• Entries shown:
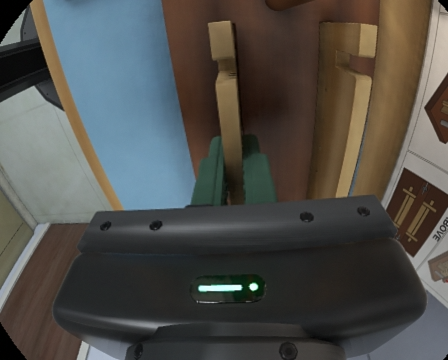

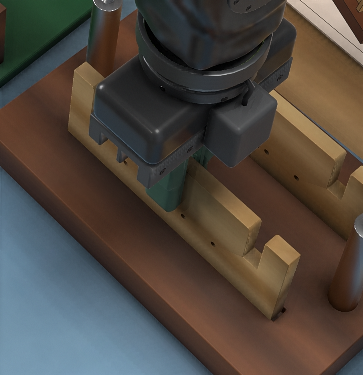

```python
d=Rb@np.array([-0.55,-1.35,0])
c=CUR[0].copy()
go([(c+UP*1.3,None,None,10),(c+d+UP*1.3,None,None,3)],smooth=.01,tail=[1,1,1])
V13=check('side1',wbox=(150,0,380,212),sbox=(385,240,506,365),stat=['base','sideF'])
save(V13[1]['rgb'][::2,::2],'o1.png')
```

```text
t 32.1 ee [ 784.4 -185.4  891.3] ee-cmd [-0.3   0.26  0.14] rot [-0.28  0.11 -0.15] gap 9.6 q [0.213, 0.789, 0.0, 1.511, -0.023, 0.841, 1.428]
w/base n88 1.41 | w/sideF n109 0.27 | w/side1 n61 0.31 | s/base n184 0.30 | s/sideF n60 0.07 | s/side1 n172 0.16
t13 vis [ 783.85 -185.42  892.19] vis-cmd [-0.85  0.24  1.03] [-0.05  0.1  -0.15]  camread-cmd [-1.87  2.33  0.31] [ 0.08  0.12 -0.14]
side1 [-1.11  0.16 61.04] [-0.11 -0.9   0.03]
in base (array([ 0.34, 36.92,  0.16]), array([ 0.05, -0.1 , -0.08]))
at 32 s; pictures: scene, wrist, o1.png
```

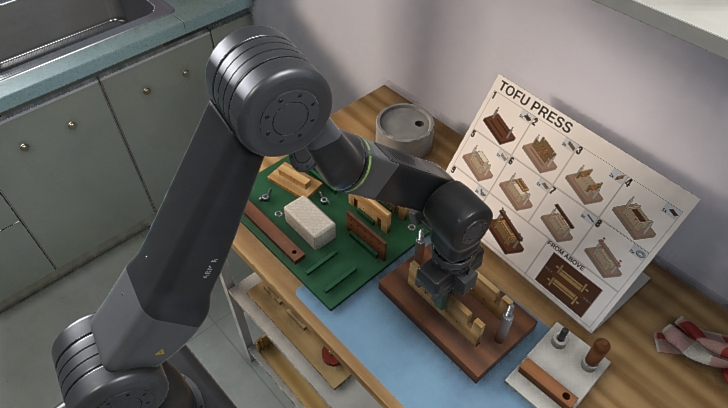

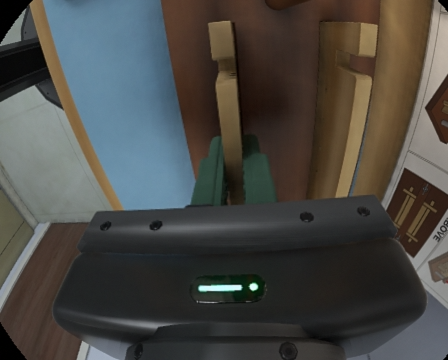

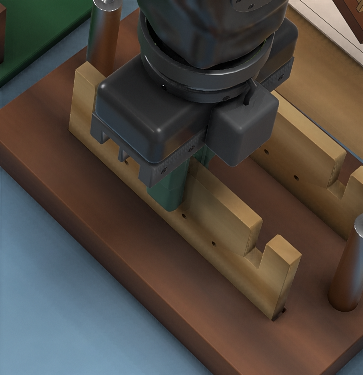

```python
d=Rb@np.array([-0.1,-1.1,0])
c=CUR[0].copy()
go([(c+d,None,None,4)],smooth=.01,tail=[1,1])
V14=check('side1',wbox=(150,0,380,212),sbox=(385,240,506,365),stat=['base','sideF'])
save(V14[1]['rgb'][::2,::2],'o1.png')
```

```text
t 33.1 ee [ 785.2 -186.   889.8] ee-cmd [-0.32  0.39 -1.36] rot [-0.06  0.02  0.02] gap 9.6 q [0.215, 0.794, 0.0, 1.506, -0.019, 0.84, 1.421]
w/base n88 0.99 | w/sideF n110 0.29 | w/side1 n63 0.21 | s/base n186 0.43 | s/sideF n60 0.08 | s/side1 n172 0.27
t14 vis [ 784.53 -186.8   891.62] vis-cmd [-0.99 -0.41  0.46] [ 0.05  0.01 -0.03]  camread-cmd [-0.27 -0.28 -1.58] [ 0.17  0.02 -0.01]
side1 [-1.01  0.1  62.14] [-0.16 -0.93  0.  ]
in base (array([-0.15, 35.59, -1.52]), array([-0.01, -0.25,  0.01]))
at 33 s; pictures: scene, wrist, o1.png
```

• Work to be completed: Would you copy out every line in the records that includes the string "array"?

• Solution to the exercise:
d=Rb@np.array([-0.55,-1.35,0])
in base (array([ 0.34, 36.92,  0.16]), array([ 0.05, -0.1 , -0.08]))
d=Rb@np.array([-0.1,-1.1,0])
in base (array([-0.15, 35.59, -1.52]), array([-0.01, -0.25,  0.01]))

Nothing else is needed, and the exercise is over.